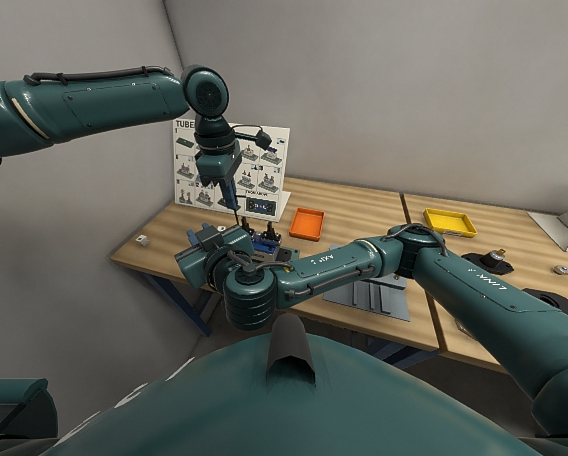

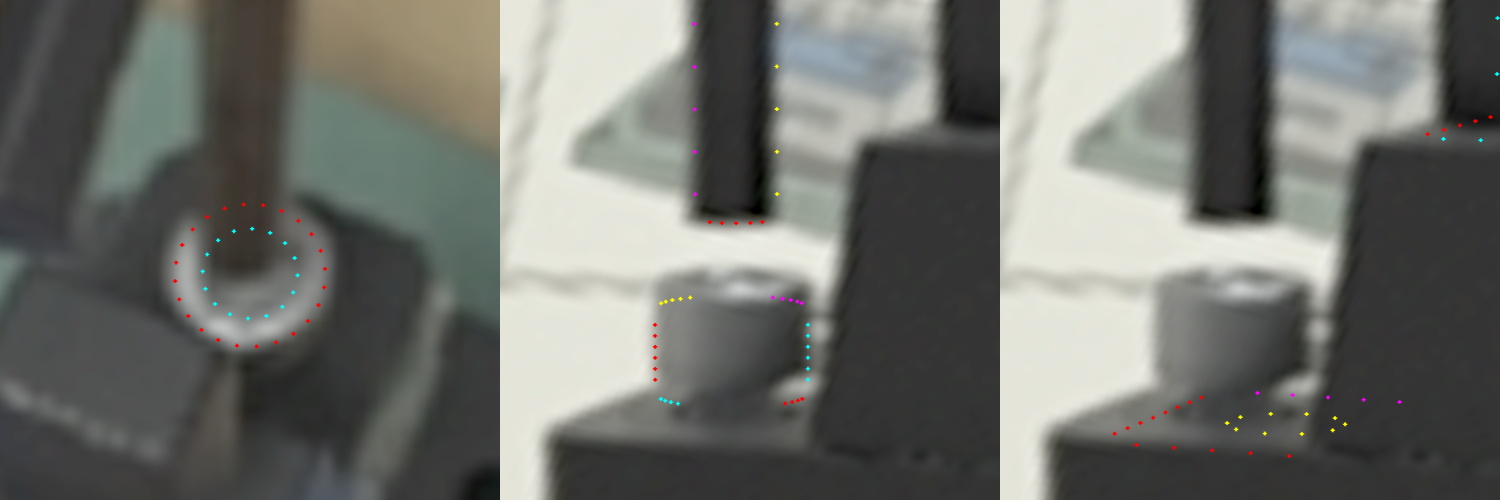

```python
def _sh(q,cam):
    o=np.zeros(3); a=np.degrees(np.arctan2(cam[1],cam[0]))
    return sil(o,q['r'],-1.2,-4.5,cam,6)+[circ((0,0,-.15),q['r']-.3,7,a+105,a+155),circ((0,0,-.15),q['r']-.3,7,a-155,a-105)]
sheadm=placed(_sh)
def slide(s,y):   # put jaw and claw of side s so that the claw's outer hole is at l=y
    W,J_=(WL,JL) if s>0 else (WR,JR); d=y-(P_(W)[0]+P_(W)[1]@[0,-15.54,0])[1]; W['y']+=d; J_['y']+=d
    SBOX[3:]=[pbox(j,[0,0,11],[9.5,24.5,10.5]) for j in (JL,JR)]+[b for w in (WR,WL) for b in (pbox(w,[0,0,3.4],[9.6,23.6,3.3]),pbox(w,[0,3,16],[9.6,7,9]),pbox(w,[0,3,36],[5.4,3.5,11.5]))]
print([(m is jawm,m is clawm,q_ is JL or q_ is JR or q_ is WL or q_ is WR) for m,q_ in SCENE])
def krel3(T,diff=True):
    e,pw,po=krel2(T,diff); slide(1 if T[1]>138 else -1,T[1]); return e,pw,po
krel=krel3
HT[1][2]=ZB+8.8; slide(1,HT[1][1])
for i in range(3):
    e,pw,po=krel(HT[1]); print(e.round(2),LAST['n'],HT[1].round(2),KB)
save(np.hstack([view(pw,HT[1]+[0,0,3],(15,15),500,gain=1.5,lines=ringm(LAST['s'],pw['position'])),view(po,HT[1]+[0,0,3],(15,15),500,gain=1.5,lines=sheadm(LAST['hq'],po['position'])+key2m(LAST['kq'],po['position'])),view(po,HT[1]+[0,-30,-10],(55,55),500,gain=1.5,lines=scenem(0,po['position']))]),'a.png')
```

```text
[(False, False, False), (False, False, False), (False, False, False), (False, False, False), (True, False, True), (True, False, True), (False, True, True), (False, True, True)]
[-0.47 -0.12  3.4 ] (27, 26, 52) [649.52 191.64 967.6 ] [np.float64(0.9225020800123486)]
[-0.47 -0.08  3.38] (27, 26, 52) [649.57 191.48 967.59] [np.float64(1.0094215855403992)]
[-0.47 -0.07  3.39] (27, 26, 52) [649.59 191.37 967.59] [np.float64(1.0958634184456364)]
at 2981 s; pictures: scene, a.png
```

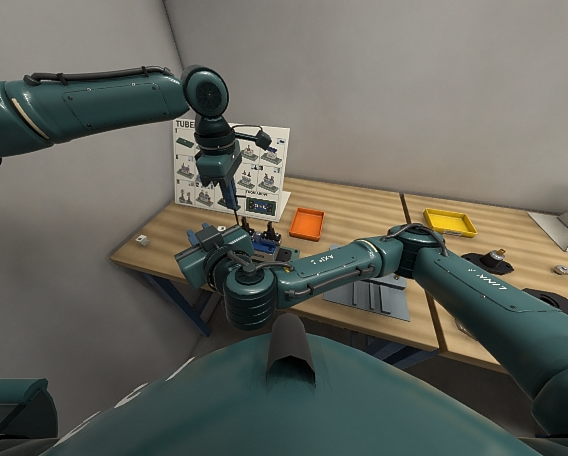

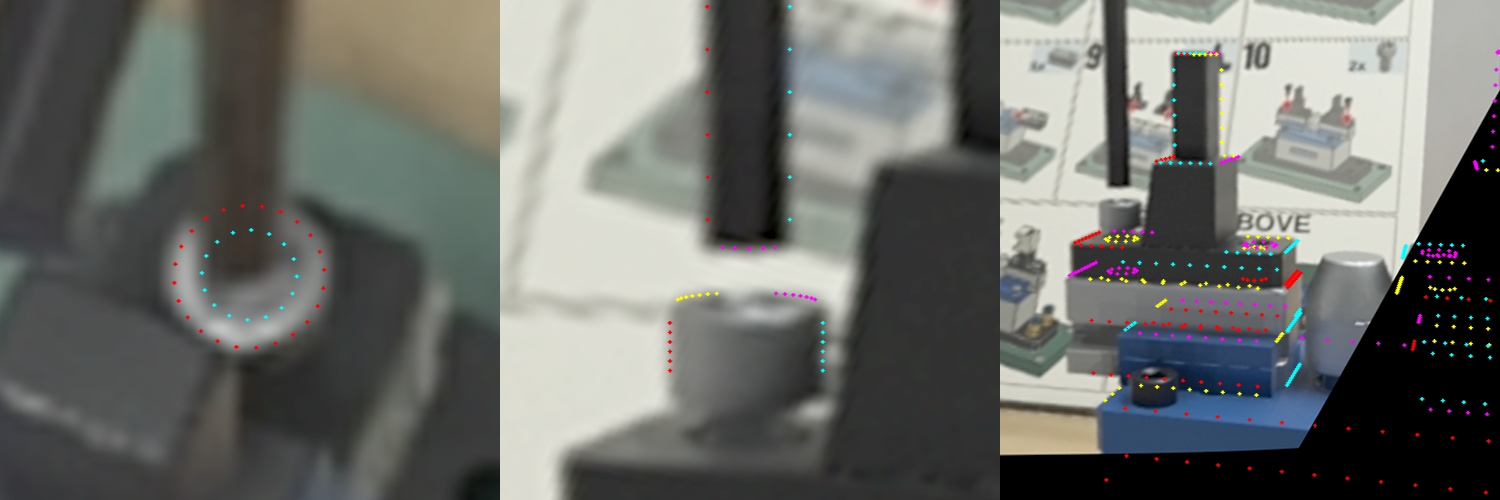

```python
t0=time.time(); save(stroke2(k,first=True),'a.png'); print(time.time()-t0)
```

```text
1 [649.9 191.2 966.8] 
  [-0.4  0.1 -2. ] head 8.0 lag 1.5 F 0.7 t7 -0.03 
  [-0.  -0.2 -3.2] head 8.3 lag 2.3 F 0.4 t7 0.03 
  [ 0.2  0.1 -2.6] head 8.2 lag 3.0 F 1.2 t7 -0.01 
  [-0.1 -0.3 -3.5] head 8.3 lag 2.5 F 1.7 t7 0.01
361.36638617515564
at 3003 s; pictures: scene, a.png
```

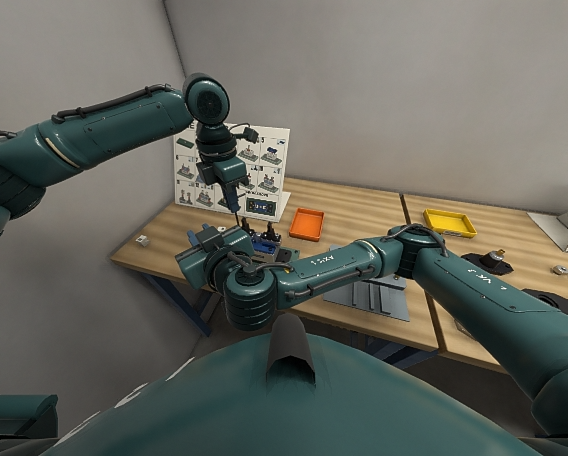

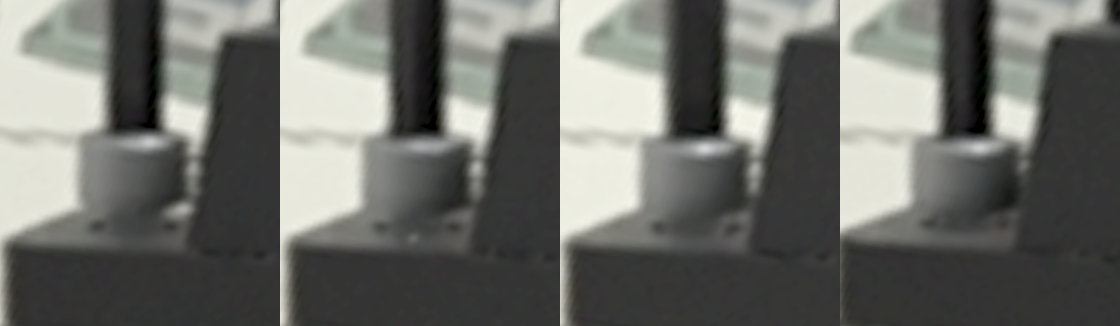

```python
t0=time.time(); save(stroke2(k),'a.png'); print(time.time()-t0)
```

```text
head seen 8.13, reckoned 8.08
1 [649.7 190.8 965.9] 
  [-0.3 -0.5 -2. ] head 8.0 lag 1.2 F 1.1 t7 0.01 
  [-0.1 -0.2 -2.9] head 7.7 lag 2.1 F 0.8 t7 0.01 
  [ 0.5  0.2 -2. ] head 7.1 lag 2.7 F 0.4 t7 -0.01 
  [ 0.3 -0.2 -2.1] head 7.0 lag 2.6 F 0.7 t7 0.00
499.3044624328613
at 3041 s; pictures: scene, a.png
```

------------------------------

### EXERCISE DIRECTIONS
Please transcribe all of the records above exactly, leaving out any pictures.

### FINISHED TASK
```python
def _sh(q,cam):
    o=np.zeros(3); a=np.degrees(np.arctan2(cam[1],cam[0]))
    return sil(o,q['r'],-1.2,-4.5,cam,6)+[circ((0,0,-.15),q['r']-.3,7,a+105,a+155),circ((0,0,-.15),q['r']-.3,7,a-155,a-105)]
sheadm=placed(_sh)
def slide(s,y):   # put jaw and claw of side s so that the claw's outer hole is at l=y
    W,J_=(WL,JL) if s>0 else (WR,JR); d=y-(P_(W)[0]+P_(W)[1]@[0,-15.54,0])[1]; W['y']+=d; J_['y']+=d
    SBOX[3:]=[pbox(j,[0,0,11],[9.5,24.5,10.5]) for j in (JL,JR)]+[b for w in (WR,WL) for b in (pbox(w,[0,0,3.4],[9.6,23.6,3.3]),pbox(w,[0,3,16],[9.6,7,9]),pbox(w,[0,3,36],[5.4,3.5,11.5]))]
print([(m is jawm,m is clawm,q_ is JL or q_ is JR or q_ is WL or q_ is WR) for m,q_ in SCENE])
def krel3(T,diff=True):
    e,pw,po=krel2(T,diff); slide(1 if T[1]>138 else -1,T[1]); return e,pw,po
krel=krel3
HT[1][2]=ZB+8.8; slide(1,HT[1][1])
for i in range(3):
    e,pw,po=krel(HT[1]); print(e.round(2),LAST['n'],HT[1].round(2),KB)
save(np.hstack([view(pw,HT[1]+[0,0,3],(15,15),500,gain=1.5,lines=ringm(LAST['s'],pw['position'])),view(po,HT[1]+[0,0,3],(15,15),500,gain=1.5,lines=sheadm(LAST['hq'],po['position'])+key2m(LAST['kq'],po['position'])),view(po,HT[1]+[0,-30,-10],(55,55),500,gain=1.5,lines=scenem(0,po['position']))]),'a.png')
```

```text
[(False, False, False), (False, False, False), (False, False, False), (False, False, False), (True, False, True), (True, False, True), (False, True, True), (False, True, True)]
[-0.47 -0.12  3.4 ] (27, 26, 52) [649.52 191.64 967.6 ] [np.float64(0.9225020800123486)]
[-0.47 -0.08  3.38] (27, 26, 52) [649.57 191.48 967.59] [np.float64(1.0094215855403992)]
[-0.47 -0.07  3.39] (27, 26, 52) [649.59 191.37 967.59] [np.float64(1.0958634184456364)]
at 2981 s; pictures: scene, a.png
```



```python
t0=time.time(); save(stroke2(k,first=True),'a.png'); print(time.time()-t0)
```

```text
1 [649.9 191.2 966.8] 
  [-0.4  0.1 -2. ] head 8.0 lag 1.5 F 0.7 t7 -0.03 
  [-0.  -0.2 -3.2] head 8.3 lag 2.3 F 0.4 t7 0.03 
  [ 0.2  0.1 -2.6] head 8.2 lag 3.0 F 1.2 t7 -0.01 
  [-0.1 -0.3 -3.5] head 8.3 lag 2.5 F 1.7 t7 0.01
361.36638617515564
at 3003 s; pictures: scene, a.png
```



```python
t0=time.time(); save(stroke2(k),'a.png'); print(time.time()-t0)
```

```text
head seen 8.13, reckoned 8.08
1 [649.7 190.8 965.9] 
  [-0.3 -0.5 -2. ] head 8.0 lag 1.2 F 1.1 t7 0.01 
  [-0.1 -0.2 -2.9] head 7.7 lag 2.1 F 0.8 t7 0.01 
  [ 0.5  0.2 -2. ] head 7.1 lag 2.7 F 0.4 t7 -0.01 
  [ 0.3 -0.2 -2.1] head 7.0 lag 2.6 F 0.7 t7 0.00
499.3044624328613
at 3041 s; pictures: scene, a.png
```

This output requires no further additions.